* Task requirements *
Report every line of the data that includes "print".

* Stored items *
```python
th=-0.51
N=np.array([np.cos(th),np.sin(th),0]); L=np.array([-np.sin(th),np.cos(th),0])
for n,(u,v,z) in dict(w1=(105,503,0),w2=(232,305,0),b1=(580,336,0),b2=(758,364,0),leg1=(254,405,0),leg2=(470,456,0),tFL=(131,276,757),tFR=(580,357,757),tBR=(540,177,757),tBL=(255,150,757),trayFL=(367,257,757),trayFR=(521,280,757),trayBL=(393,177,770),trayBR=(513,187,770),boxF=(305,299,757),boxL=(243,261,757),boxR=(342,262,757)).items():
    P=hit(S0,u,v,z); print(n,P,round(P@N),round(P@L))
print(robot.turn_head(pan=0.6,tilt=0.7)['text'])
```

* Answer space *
    P=hit(S0,u,v,z); print(n,P,round(P@N),round(P@L))
print(robot.turn_head(pan=0.6,tilt=0.7)['text'])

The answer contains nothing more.